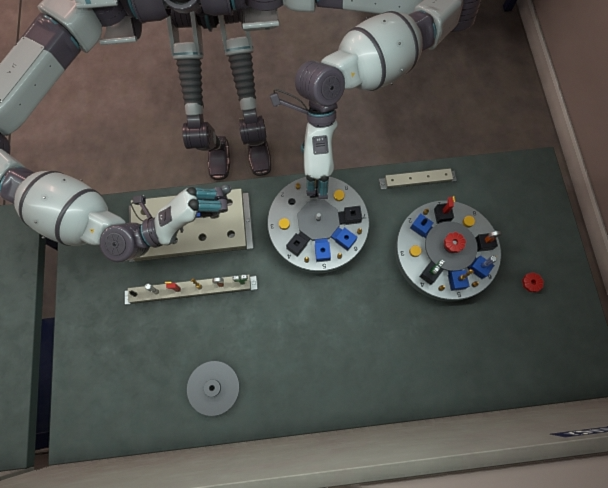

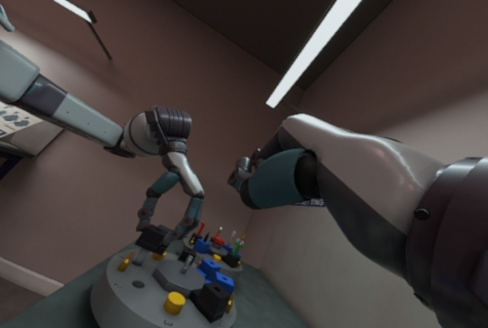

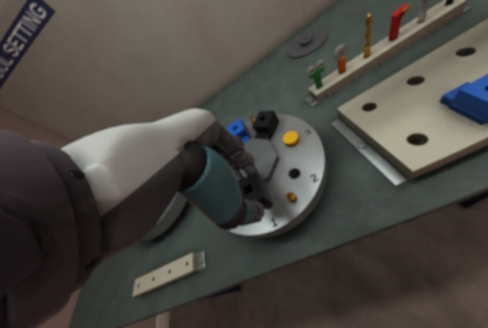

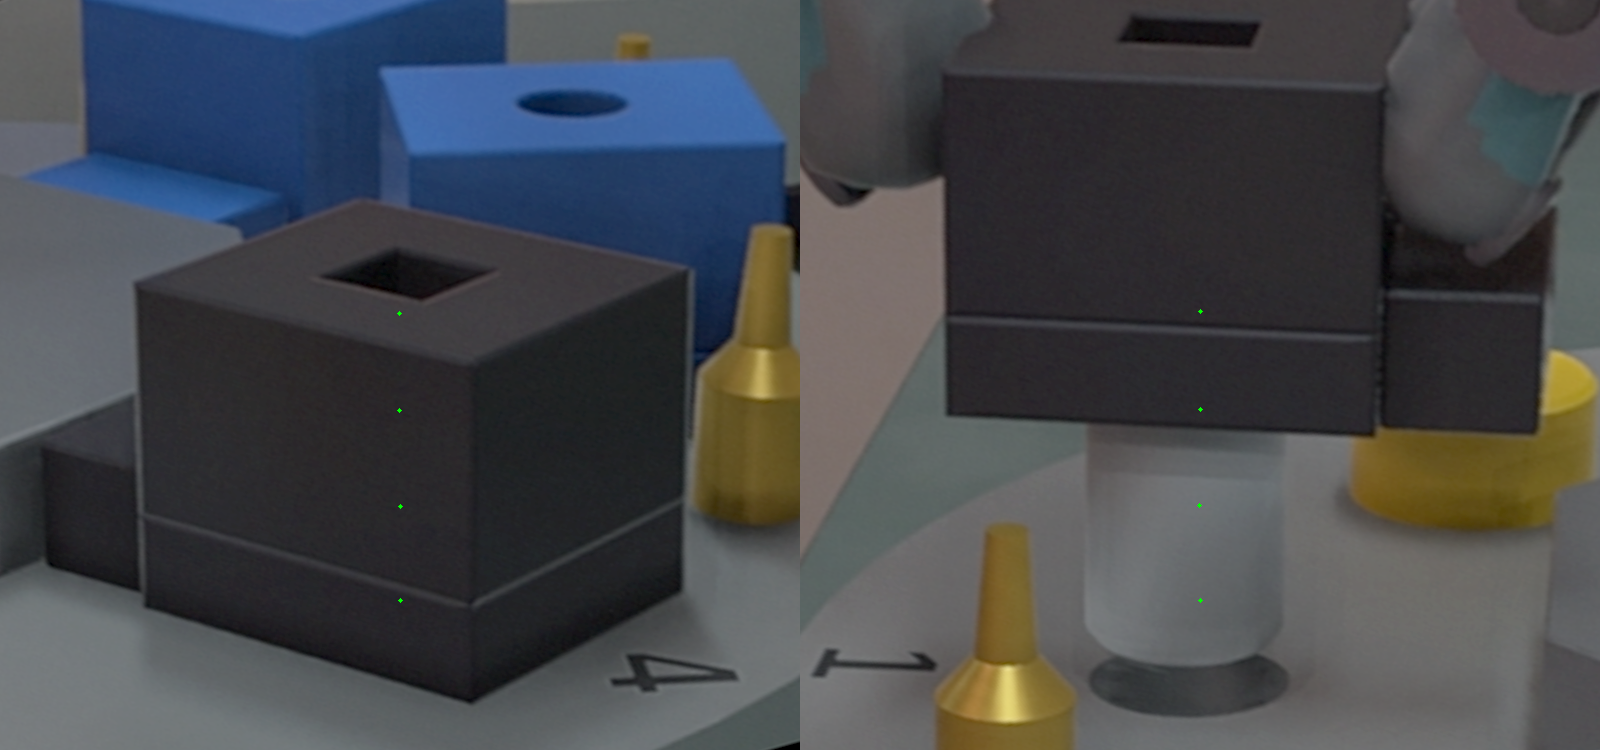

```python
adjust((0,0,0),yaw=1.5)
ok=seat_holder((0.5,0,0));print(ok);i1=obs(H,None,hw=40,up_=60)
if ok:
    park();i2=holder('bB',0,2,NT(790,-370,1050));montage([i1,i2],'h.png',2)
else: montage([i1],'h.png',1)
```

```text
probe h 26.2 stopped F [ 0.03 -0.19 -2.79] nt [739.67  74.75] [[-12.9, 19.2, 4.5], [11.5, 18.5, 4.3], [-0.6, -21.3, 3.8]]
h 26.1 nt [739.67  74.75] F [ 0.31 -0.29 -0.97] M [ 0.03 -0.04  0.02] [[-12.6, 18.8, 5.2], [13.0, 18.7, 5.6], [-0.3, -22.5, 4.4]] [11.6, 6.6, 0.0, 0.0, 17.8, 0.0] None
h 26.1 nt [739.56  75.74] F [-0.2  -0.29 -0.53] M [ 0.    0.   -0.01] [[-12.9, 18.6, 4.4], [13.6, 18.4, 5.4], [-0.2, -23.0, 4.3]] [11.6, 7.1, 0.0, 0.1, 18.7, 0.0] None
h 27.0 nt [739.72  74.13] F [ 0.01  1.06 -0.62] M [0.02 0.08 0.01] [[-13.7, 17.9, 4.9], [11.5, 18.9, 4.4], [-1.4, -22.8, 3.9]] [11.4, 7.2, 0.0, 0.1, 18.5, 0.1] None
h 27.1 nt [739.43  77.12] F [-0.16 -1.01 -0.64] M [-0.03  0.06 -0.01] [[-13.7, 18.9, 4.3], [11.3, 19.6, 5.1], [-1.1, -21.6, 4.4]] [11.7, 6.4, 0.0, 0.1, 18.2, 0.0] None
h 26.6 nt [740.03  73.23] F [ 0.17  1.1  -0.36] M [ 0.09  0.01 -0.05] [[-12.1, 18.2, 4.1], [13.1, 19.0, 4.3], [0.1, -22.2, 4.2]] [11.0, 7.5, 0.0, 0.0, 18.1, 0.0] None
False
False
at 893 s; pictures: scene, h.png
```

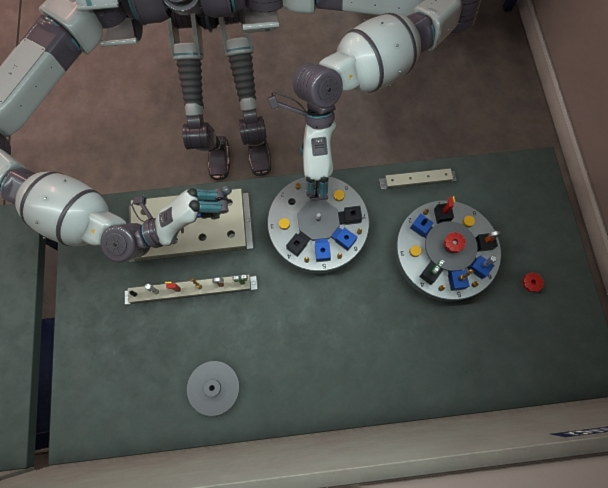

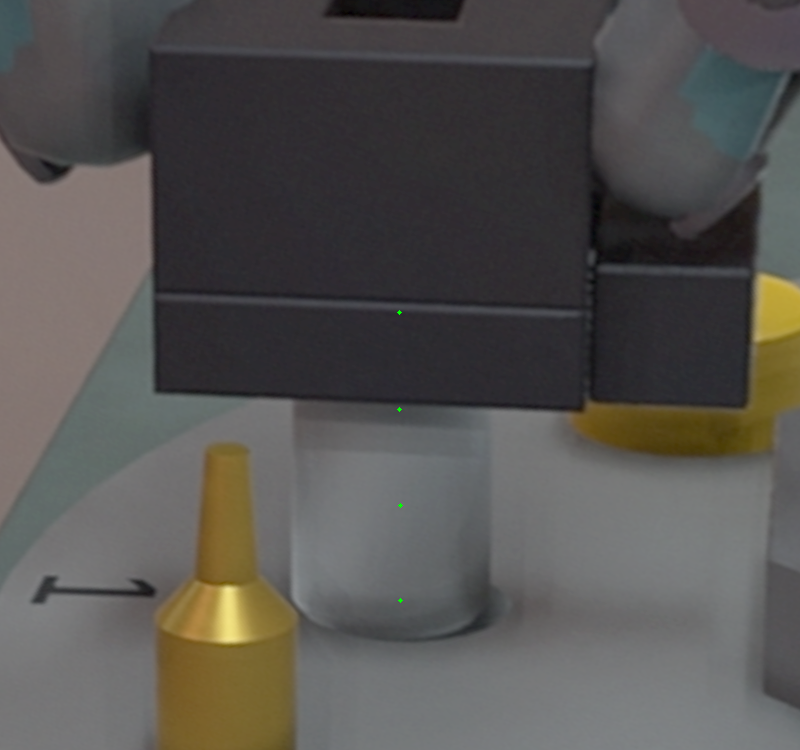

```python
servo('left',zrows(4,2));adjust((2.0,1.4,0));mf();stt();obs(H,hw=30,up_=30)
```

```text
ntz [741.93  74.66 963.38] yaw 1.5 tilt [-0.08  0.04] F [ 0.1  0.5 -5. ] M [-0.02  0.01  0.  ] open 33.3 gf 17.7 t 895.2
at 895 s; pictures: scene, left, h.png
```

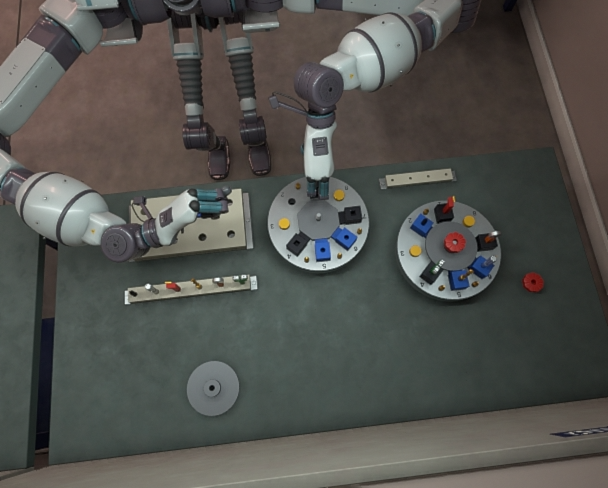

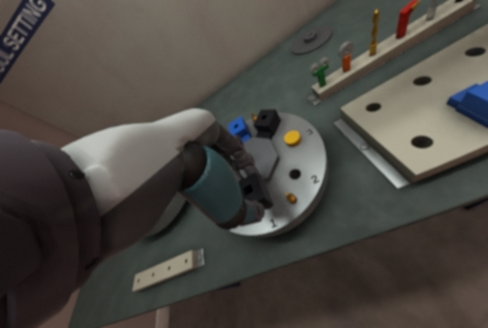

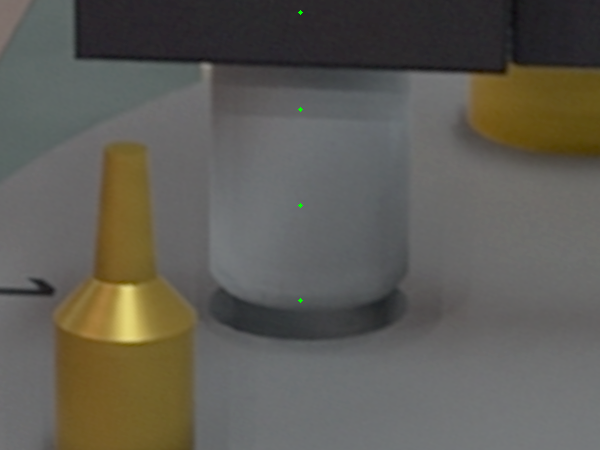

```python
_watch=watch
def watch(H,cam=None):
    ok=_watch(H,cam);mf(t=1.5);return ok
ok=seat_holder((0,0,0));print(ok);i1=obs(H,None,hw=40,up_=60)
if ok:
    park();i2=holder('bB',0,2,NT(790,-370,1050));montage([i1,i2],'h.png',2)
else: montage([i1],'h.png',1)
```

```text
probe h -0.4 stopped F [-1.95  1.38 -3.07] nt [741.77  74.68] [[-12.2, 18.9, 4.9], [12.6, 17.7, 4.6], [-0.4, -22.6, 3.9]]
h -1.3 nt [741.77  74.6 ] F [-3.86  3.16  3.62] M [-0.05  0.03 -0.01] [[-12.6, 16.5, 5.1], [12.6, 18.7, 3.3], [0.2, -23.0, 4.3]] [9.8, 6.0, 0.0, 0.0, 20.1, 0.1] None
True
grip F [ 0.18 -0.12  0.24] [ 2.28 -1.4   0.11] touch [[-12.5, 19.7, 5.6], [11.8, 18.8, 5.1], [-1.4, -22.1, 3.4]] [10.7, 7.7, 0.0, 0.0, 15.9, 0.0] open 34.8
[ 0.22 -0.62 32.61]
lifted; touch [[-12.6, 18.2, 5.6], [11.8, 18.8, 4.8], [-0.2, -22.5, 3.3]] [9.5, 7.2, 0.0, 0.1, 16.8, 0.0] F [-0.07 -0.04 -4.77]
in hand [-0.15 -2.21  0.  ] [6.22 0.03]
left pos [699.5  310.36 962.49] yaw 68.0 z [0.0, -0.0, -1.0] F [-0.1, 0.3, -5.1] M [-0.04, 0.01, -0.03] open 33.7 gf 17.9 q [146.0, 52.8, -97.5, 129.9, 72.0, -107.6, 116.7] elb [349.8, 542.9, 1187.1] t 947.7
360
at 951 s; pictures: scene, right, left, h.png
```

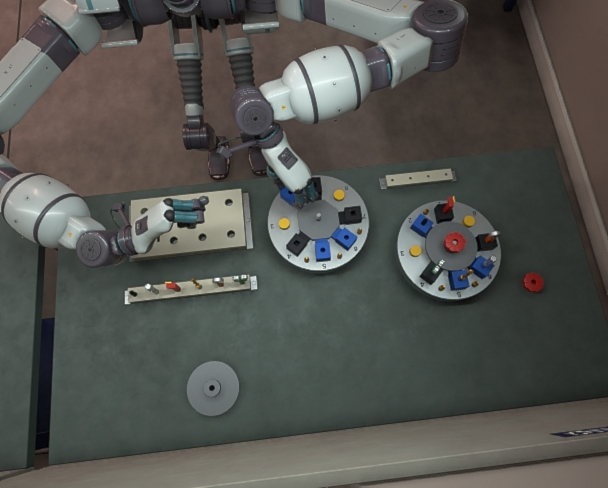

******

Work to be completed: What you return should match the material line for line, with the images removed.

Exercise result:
```python
adjust((0,0,0),yaw=1.5)
ok=seat_holder((0.5,0,0));print(ok);i1=obs(H,None,hw=40,up_=60)
if ok:
    park();i2=holder('bB',0,2,NT(790,-370,1050));montage([i1,i2],'h.png',2)
else: montage([i1],'h.png',1)
```

```text
probe h 26.2 stopped F [ 0.03 -0.19 -2.79] nt [739.67  74.75] [[-12.9, 19.2, 4.5], [11.5, 18.5, 4.3], [-0.6, -21.3, 3.8]]
h 26.1 nt [739.67  74.75] F [ 0.31 -0.29 -0.97] M [ 0.03 -0.04  0.02] [[-12.6, 18.8, 5.2], [13.0, 18.7, 5.6], [-0.3, -22.5, 4.4]] [11.6, 6.6, 0.0, 0.0, 17.8, 0.0] None
h 26.1 nt [739.56  75.74] F [-0.2  -0.29 -0.53] M [ 0.    0.   -0.01] [[-12.9, 18.6, 4.4], [13.6, 18.4, 5.4], [-0.2, -23.0, 4.3]] [11.6, 7.1, 0.0, 0.1, 18.7, 0.0] None
h 27.0 nt [739.72  74.13] F [ 0.01  1.06 -0.62] M [0.02 0.08 0.01] [[-13.7, 17.9, 4.9], [11.5, 18.9, 4.4], [-1.4, -22.8, 3.9]] [11.4, 7.2, 0.0, 0.1, 18.5, 0.1] None
h 27.1 nt [739.43  77.12] F [-0.16 -1.01 -0.64] M [-0.03  0.06 -0.01] [[-13.7, 18.9, 4.3], [11.3, 19.6, 5.1], [-1.1, -21.6, 4.4]] [11.7, 6.4, 0.0, 0.1, 18.2, 0.0] None
h 26.6 nt [740.03  73.23] F [ 0.17  1.1  -0.36] M [ 0.09  0.01 -0.05] [[-12.1, 18.2, 4.1], [13.1, 19.0, 4.3], [0.1, -22.2, 4.2]] [11.0, 7.5, 0.0, 0.0, 18.1, 0.0] None
False
False
at 893 s; pictures: scene, h.png
```



```python
servo('left',zrows(4,2));adjust((2.0,1.4,0));mf();stt();obs(H,hw=30,up_=30)
```

```text
ntz [741.93  74.66 963.38] yaw 1.5 tilt [-0.08  0.04] F [ 0.1  0.5 -5. ] M [-0.02  0.01  0.  ] open 33.3 gf 17.7 t 895.2
at 895 s; pictures: scene, left, h.png
```




```python
_watch=watch
def watch(H,cam=None):
    ok=_watch(H,cam);mf(t=1.5);return ok
ok=seat_holder((0,0,0));print(ok);i1=obs(H,None,hw=40,up_=60)
if ok:
    park();i2=holder('bB',0,2,NT(790,-370,1050));montage([i1,i2],'h.png',2)
else: montage([i1],'h.png',1)
```

```text
probe h -0.4 stopped F [-1.95  1.38 -3.07] nt [741.77  74.68] [[-12.2, 18.9, 4.9], [12.6, 17.7, 4.6], [-0.4, -22.6, 3.9]]
h -1.3 nt [741.77  74.6 ] F [-3.86  3.16  3.62] M [-0.05  0.03 -0.01] [[-12.6, 16.5, 5.1], [12.6, 18.7, 3.3], [0.2, -23.0, 4.3]] [9.8, 6.0, 0.0, 0.0, 20.1, 0.1] None
True
grip F [ 0.18 -0.12  0.24] [ 2.28 -1.4   0.11] touch [[-12.5, 19.7, 5.6], [11.8, 18.8, 5.1], [-1.4, -22.1, 3.4]] [10.7, 7.7, 0.0, 0.0, 15.9, 0.0] open 34.8
[ 0.22 -0.62 32.61]
lifted; touch [[-12.6, 18.2, 5.6], [11.8, 18.8, 4.8], [-0.2, -22.5, 3.3]] [9.5, 7.2, 0.0, 0.1, 16.8, 0.0] F [-0.07 -0.04 -4.77]
in hand [-0.15 -2.21  0.  ] [6.22 0.03]
left pos [699.5  310.36 962.49] yaw 68.0 z [0.0, -0.0, -1.0] F [-0.1, 0.3, -5.1] M [-0.04, 0.01, -0.03] open 33.7 gf 17.9 q [146.0, 52.8, -97.5, 129.9, 72.0, -107.6, 116.7] elb [349.8, 542.9, 1187.1] t 947.7
360
at 951 s; pictures: scene, right, left, h.png
```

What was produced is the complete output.